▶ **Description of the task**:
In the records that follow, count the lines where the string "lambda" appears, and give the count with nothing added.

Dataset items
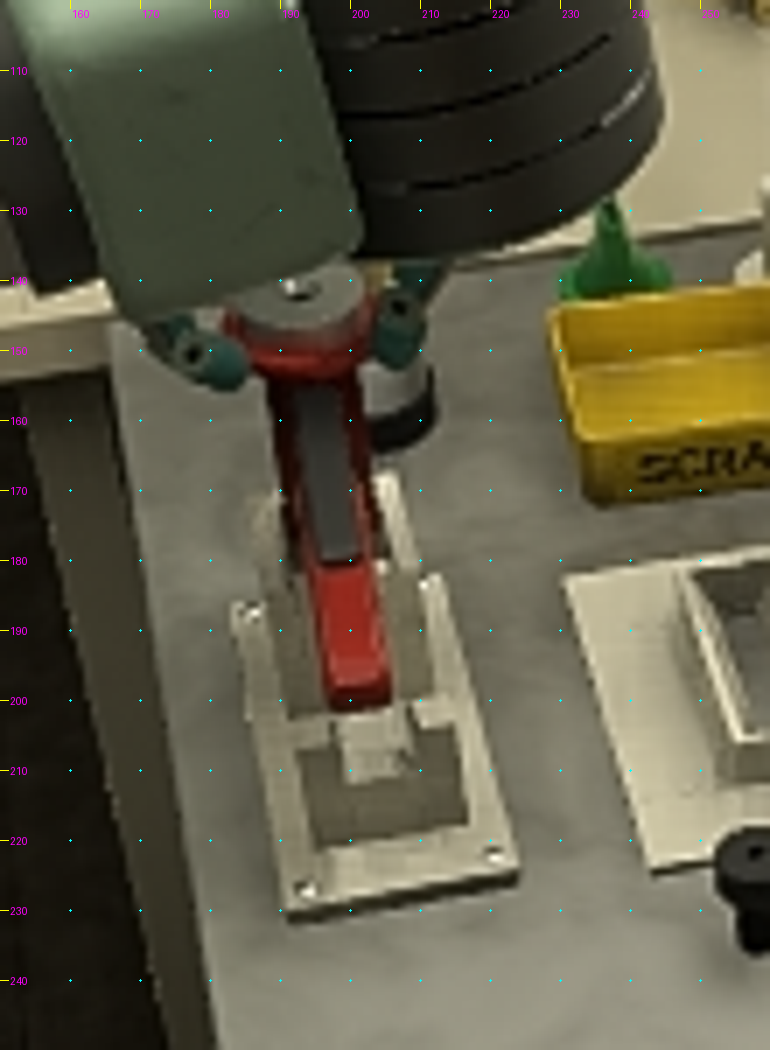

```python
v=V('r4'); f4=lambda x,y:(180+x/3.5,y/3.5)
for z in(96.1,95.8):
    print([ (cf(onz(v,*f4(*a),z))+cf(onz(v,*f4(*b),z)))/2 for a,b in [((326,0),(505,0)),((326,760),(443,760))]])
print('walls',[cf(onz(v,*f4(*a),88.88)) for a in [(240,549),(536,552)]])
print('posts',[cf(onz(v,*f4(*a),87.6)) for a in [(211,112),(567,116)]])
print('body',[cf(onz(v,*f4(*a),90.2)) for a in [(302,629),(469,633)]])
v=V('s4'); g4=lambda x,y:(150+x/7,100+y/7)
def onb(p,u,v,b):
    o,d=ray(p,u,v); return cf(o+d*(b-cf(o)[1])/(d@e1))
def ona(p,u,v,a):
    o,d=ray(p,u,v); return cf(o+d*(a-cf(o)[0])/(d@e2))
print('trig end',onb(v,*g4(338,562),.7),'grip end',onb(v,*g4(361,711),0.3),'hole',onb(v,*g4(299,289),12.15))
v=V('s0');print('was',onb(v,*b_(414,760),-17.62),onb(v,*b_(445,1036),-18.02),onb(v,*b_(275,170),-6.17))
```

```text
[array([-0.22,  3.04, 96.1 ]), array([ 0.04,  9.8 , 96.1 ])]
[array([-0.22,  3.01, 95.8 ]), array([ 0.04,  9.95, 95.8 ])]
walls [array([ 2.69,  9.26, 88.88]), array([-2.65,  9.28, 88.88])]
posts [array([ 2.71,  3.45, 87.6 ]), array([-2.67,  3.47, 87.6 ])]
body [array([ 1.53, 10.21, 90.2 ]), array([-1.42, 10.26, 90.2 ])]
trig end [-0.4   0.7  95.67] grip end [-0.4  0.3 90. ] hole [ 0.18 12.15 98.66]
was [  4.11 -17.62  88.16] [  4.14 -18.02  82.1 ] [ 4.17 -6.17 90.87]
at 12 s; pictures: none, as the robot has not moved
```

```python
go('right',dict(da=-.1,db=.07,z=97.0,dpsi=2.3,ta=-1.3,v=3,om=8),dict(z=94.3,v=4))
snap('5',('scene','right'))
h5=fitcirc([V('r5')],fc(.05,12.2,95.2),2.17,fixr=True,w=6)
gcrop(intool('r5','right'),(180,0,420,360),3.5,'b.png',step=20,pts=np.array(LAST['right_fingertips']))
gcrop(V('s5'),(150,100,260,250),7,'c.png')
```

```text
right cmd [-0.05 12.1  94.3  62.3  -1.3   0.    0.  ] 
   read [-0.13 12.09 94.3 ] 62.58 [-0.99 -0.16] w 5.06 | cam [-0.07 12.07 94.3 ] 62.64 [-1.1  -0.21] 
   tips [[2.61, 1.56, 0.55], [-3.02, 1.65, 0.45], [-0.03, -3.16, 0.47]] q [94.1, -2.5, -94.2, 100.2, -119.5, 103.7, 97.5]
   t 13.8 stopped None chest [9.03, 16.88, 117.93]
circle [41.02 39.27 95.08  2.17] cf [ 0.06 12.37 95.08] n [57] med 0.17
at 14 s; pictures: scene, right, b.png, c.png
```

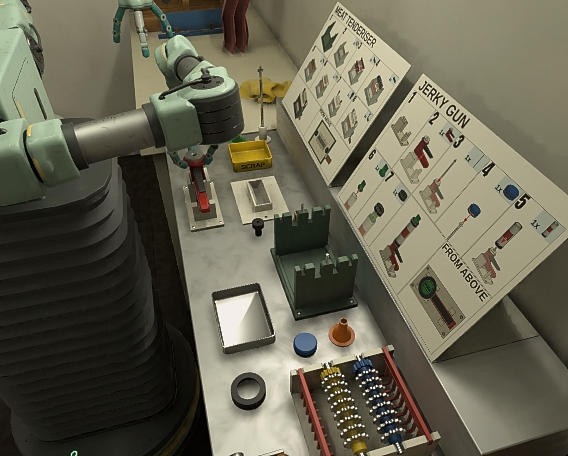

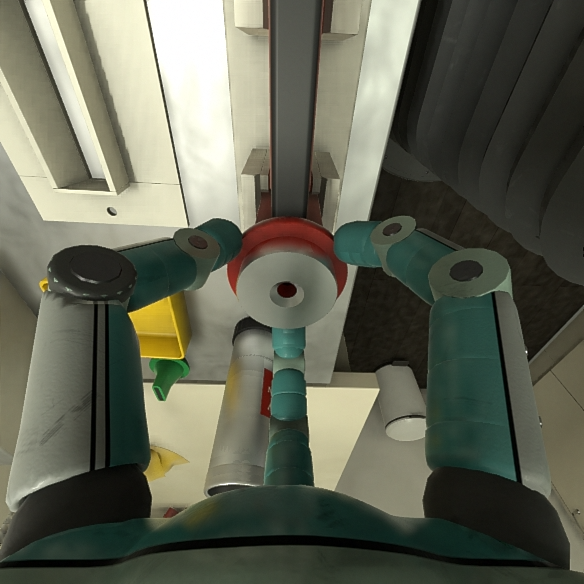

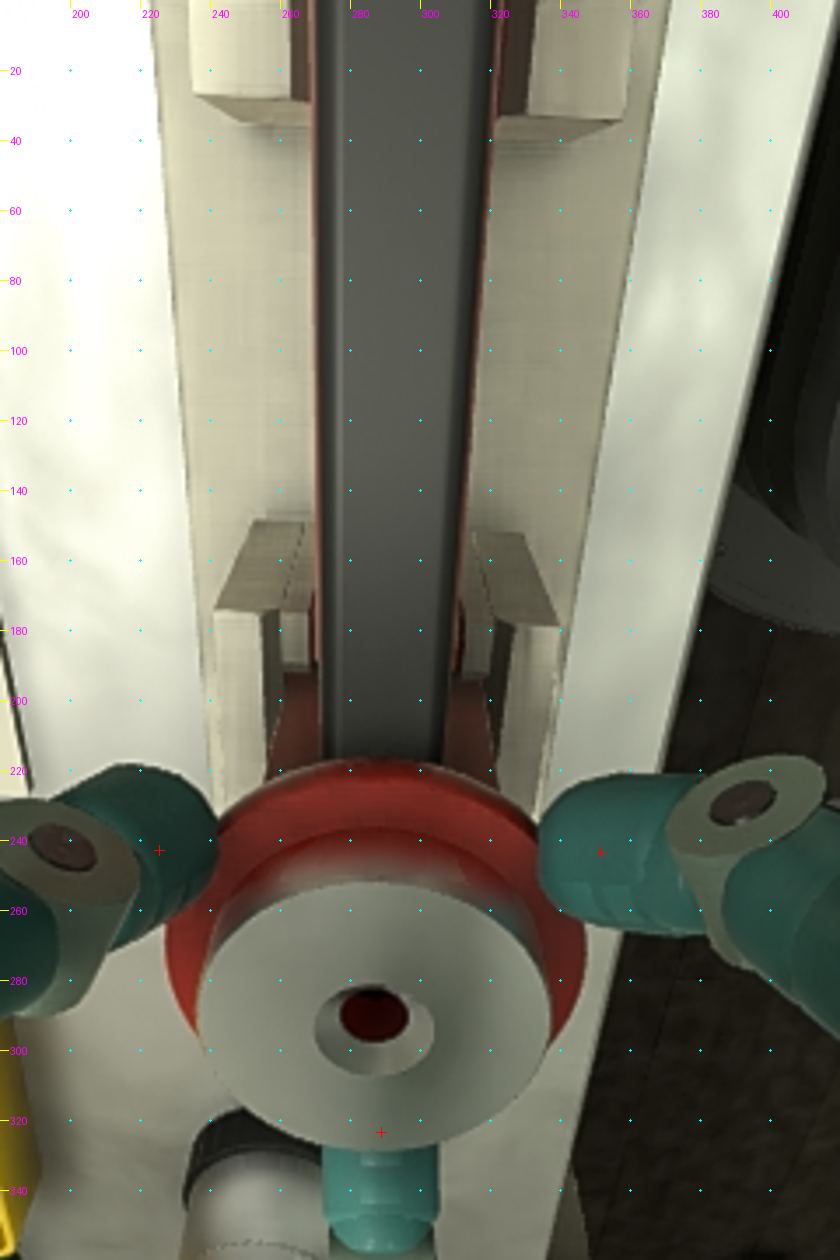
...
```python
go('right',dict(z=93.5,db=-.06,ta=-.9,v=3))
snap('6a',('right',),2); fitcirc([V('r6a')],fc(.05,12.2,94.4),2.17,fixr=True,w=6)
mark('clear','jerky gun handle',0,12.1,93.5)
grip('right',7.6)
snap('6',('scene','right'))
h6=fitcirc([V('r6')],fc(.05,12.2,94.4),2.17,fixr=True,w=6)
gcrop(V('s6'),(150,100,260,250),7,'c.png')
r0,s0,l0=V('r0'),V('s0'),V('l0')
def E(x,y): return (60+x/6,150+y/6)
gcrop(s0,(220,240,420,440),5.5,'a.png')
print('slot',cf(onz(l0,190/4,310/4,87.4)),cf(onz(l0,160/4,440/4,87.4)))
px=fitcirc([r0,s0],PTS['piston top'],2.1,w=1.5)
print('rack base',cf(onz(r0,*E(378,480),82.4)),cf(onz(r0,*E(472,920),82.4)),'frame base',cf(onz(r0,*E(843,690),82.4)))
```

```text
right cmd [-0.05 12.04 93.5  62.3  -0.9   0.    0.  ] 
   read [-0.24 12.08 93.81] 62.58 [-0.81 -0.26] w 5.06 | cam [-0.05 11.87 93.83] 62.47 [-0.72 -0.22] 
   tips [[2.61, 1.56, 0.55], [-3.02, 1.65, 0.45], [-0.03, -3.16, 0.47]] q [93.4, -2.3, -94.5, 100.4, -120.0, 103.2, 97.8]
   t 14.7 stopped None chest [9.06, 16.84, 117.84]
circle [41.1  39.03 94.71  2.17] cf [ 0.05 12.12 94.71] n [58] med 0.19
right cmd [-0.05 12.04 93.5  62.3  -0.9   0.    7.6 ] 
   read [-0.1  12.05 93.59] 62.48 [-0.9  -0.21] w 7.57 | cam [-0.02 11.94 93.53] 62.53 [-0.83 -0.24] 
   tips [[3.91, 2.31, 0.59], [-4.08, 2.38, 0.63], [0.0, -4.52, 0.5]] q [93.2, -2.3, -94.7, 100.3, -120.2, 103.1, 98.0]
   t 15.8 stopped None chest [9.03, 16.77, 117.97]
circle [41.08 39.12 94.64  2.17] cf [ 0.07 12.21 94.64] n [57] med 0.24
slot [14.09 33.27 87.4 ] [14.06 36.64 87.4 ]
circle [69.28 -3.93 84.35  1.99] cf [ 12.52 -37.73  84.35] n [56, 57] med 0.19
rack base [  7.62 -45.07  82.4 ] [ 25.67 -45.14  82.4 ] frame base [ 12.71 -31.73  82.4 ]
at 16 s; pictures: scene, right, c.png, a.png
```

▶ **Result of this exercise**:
2